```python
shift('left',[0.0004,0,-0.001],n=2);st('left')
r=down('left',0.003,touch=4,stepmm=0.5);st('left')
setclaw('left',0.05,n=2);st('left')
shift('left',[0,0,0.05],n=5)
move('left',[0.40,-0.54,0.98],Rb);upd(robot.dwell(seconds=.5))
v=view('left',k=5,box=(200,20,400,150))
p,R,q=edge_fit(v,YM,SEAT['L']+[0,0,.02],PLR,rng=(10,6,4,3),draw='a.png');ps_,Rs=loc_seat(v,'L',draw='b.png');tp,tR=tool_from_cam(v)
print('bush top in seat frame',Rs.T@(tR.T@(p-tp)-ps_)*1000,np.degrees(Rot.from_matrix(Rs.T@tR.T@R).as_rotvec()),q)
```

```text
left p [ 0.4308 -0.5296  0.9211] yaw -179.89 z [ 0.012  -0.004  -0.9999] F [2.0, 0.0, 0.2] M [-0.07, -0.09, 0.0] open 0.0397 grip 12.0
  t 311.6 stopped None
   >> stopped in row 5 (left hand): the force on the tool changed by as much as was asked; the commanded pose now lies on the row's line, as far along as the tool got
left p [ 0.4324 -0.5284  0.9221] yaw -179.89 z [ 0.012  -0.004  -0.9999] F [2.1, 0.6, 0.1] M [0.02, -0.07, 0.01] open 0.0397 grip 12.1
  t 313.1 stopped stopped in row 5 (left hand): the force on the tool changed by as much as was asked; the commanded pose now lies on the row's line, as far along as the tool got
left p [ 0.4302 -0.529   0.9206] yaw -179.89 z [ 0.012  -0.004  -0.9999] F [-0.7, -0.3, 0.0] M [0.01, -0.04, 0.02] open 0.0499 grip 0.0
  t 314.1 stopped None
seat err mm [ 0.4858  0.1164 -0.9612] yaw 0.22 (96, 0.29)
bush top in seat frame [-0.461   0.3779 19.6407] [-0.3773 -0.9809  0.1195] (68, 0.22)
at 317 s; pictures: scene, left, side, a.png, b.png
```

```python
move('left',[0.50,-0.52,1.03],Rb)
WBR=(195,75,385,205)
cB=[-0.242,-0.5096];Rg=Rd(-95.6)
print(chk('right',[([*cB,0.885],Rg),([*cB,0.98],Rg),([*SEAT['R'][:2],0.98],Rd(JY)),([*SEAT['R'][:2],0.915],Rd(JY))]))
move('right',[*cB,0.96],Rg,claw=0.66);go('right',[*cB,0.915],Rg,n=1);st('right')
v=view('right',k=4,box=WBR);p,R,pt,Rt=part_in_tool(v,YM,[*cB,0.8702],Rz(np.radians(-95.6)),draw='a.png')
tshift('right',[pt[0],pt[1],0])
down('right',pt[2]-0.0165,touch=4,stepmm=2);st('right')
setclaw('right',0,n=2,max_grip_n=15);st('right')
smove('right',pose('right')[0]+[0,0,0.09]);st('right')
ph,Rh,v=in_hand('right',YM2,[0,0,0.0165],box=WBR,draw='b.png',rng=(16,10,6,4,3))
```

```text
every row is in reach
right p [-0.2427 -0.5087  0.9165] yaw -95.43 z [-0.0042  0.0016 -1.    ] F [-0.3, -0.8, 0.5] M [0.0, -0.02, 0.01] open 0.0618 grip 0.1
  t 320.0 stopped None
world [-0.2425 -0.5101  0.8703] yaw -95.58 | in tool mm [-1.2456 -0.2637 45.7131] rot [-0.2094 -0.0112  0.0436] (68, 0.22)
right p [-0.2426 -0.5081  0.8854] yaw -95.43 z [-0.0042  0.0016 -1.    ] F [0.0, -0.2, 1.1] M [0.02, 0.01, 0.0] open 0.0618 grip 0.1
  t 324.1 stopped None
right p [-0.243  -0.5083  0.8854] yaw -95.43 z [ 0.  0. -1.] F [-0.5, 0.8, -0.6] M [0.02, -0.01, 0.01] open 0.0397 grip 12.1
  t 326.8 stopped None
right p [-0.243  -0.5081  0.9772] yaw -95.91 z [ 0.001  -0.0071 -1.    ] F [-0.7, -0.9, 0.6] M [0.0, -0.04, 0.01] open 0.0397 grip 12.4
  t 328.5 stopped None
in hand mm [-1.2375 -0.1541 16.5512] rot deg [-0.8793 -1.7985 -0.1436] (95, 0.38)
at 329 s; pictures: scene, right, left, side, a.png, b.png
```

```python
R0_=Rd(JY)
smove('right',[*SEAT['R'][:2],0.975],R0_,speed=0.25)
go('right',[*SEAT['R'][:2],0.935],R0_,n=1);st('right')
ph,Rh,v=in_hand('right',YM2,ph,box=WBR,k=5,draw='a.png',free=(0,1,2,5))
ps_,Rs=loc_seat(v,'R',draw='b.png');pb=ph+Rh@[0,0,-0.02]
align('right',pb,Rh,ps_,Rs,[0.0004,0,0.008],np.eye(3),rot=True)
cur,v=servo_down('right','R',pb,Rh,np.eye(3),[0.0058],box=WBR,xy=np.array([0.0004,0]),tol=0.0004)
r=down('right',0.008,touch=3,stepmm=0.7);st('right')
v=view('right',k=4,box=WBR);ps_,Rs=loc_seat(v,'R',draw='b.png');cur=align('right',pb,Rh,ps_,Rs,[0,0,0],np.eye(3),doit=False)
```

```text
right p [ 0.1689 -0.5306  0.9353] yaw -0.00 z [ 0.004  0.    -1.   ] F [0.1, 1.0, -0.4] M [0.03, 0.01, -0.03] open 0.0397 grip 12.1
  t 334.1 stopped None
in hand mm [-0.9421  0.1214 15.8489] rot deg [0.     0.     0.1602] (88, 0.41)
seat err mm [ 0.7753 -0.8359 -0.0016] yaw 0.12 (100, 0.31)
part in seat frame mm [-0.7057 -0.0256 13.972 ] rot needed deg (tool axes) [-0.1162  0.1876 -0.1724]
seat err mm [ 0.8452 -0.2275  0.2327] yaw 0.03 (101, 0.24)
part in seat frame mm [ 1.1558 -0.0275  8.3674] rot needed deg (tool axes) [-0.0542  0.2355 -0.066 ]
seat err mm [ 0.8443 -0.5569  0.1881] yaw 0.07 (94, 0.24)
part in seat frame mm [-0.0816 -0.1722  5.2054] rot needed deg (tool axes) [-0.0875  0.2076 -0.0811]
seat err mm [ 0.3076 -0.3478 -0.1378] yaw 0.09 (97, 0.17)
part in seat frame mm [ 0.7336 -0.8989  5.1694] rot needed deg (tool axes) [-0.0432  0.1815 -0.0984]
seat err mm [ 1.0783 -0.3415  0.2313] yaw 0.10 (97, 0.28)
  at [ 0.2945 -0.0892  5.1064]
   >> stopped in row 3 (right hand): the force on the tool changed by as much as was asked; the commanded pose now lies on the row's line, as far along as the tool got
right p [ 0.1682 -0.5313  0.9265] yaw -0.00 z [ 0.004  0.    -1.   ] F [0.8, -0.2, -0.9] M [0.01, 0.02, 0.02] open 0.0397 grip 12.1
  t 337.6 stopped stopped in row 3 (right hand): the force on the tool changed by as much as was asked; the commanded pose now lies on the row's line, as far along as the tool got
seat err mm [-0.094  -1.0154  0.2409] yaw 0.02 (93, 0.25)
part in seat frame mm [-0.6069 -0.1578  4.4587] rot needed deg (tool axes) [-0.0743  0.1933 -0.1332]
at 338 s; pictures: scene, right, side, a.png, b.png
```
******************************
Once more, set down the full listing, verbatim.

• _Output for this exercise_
```python
shift('left',[0.0004,0,-0.001],n=2);st('left')
r=down('left',0.003,touch=4,stepmm=0.5);st('left')
setclaw('left',0.05,n=2);st('left')
shift('left',[0,0,0.05],n=5)
move('left',[0.40,-0.54,0.98],Rb);upd(robot.dwell(seconds=.5))
v=view('left',k=5,box=(200,20,400,150))
p,R,q=edge_fit(v,YM,SEAT['L']+[0,0,.02],PLR,rng=(10,6,4,3),draw='a.png');ps_,Rs=loc_seat(v,'L',draw='b.png');tp,tR=tool_from_cam(v)
print('bush top in seat frame',Rs.T@(tR.T@(p-tp)-ps_)*1000,np.degrees(Rot.from_matrix(Rs.T@tR.T@R).as_rotvec()),q)
```

```text
left p [ 0.4308 -0.5296  0.9211] yaw -179.89 z [ 0.012  -0.004  -0.9999] F [2.0, 0.0, 0.2] M [-0.07, -0.09, 0.0] open 0.0397 grip 12.0
  t 311.6 stopped None
   >> stopped in row 5 (left hand): the force on the tool changed by as much as was asked; the commanded pose now lies on the row's line, as far along as the tool got
left p [ 0.4324 -0.5284  0.9221] yaw -179.89 z [ 0.012  -0.004  -0.9999] F [2.1, 0.6, 0.1] M [0.02, -0.07, 0.01] open 0.0397 grip 12.1
  t 313.1 stopped stopped in row 5 (left hand): the force on the tool changed by as much as was asked; the commanded pose now lies on the row's line, as far along as the tool got
left p [ 0.4302 -0.529   0.9206] yaw -179.89 z [ 0.012  -0.004  -0.9999] F [-0.7, -0.3, 0.0] M [0.01, -0.04, 0.02] open 0.0499 grip 0.0
  t 314.1 stopped None
seat err mm [ 0.4858  0.1164 -0.9612] yaw 0.22 (96, 0.29)
bush top in seat frame [-0.461   0.3779 19.6407] [-0.3773 -0.9809  0.1195] (68, 0.22)
at 317 s; pictures: scene, left, side, a.png, b.png
```

```python
move('left',[0.50,-0.52,1.03],Rb)
WBR=(195,75,385,205)
cB=[-0.242,-0.5096];Rg=Rd(-95.6)
print(chk('right',[([*cB,0.885],Rg),([*cB,0.98],Rg),([*SEAT['R'][:2],0.98],Rd(JY)),([*SEAT['R'][:2],0.915],Rd(JY))]))
move('right',[*cB,0.96],Rg,claw=0.66);go('right',[*cB,0.915],Rg,n=1);st('right')
v=view('right',k=4,box=WBR);p,R,pt,Rt=part_in_tool(v,YM,[*cB,0.8702],Rz(np.radians(-95.6)),draw='a.png')
tshift('right',[pt[0],pt[1],0])
down('right',pt[2]-0.0165,touch=4,stepmm=2);st('right')
setclaw('right',0,n=2,max_grip_n=15);st('right')
smove('right',pose('right')[0]+[0,0,0.09]);st('right')
ph,Rh,v=in_hand('right',YM2,[0,0,0.0165],box=WBR,draw='b.png',rng=(16,10,6,4,3))
```

```text
every row is in reach
right p [-0.2427 -0.5087  0.9165] yaw -95.43 z [-0.0042  0.0016 -1.    ] F [-0.3, -0.8, 0.5] M [0.0, -0.02, 0.01] open 0.0618 grip 0.1
  t 320.0 stopped None
world [-0.2425 -0.5101  0.8703] yaw -95.58 | in tool mm [-1.2456 -0.2637 45.7131] rot [-0.2094 -0.0112  0.0436] (68, 0.22)
right p [-0.2426 -0.5081  0.8854] yaw -95.43 z [-0.0042  0.0016 -1.    ] F [0.0, -0.2, 1.1] M [0.02, 0.01, 0.0] open 0.0618 grip 0.1
  t 324.1 stopped None
right p [-0.243  -0.5083  0.8854] yaw -95.43 z [ 0.  0. -1.] F [-0.5, 0.8, -0.6] M [0.02, -0.01, 0.01] open 0.0397 grip 12.1
  t 326.8 stopped None
right p [-0.243  -0.5081  0.9772] yaw -95.91 z [ 0.001  -0.0071 -1.    ] F [-0.7, -0.9, 0.6] M [0.0, -0.04, 0.01] open 0.0397 grip 12.4
  t 328.5 stopped None
in hand mm [-1.2375 -0.1541 16.5512] rot deg [-0.8793 -1.7985 -0.1436] (95, 0.38)
at 329 s; pictures: scene, right, left, side, a.png, b.png
```

```python
R0_=Rd(JY)
smove('right',[*SEAT['R'][:2],0.975],R0_,speed=0.25)
go('right',[*SEAT['R'][:2],0.935],R0_,n=1);st('right')
ph,Rh,v=in_hand('right',YM2,ph,box=WBR,k=5,draw='a.png',free=(0,1,2,5))
ps_,Rs=loc_seat(v,'R',draw='b.png');pb=ph+Rh@[0,0,-0.02]
align('right',pb,Rh,ps_,Rs,[0.0004,0,0.008],np.eye(3),rot=True)
cur,v=servo_down('right','R',pb,Rh,np.eye(3),[0.0058],box=WBR,xy=np.array([0.0004,0]),tol=0.0004)
r=down('right',0.008,touch=3,stepmm=0.7);st('right')
v=view('right',k=4,box=WBR);ps_,Rs=loc_seat(v,'R',draw='b.png');cur=align('right',pb,Rh,ps_,Rs,[0,0,0],np.eye(3),doit=False)
```

```text
right p [ 0.1689 -0.5306  0.9353] yaw -0.00 z [ 0.004  0.    -1.   ] F [0.1, 1.0, -0.4] M [0.03, 0.01, -0.03] open 0.0397 grip 12.1
  t 334.1 stopped None
in hand mm [-0.9421  0.1214 15.8489] rot deg [0.     0.     0.1602] (88, 0.41)
seat err mm [ 0.7753 -0.8359 -0.0016] yaw 0.12 (100, 0.31)
part in seat frame mm [-0.7057 -0.0256 13.972 ] rot needed deg (tool axes) [-0.1162  0.1876 -0.1724]
seat err mm [ 0.8452 -0.2275  0.2327] yaw 0.03 (101, 0.24)
part in seat frame mm [ 1.1558 -0.0275  8.3674] rot needed deg (tool axes) [-0.0542  0.2355 -0.066 ]
seat err mm [ 0.8443 -0.5569  0.1881] yaw 0.07 (94, 0.24)
part in seat frame mm [-0.0816 -0.1722  5.2054] rot needed deg (tool axes) [-0.0875  0.2076 -0.0811]
seat err mm [ 0.3076 -0.3478 -0.1378] yaw 0.09 (97, 0.17)
part in seat frame mm [ 0.7336 -0.8989  5.1694] rot needed deg (tool axes) [-0.0432  0.1815 -0.0984]
seat err mm [ 1.0783 -0.3415  0.2313] yaw 0.10 (97, 0.28)
  at [ 0.2945 -0.0892  5.1064]
   >> stopped in row 3 (right hand): the force on the tool changed by as much as was asked; the commanded pose now lies on the row's line, as far along as the tool got
right p [ 0.1682 -0.5313  0.9265] yaw -0.00 z [ 0.004  0.    -1.   ] F [0.8, -0.2, -0.9] M [0.01, 0.02, 0.02] open 0.0397 grip 12.1
  t 337.6 stopped stopped in row 3 (right hand): the force on the tool changed by as much as was asked; the commanded pose now lies on the row's line, as far along as the tool got
seat err mm [-0.094  -1.0154  0.2409] yaw 0.02 (93, 0.25)
part in seat frame mm [-0.6069 -0.1578  4.4587] rot needed deg (tool axes) [-0.0743  0.1933 -0.1332]
at 338 s; pictures: scene, right, side, a.png, b.png
```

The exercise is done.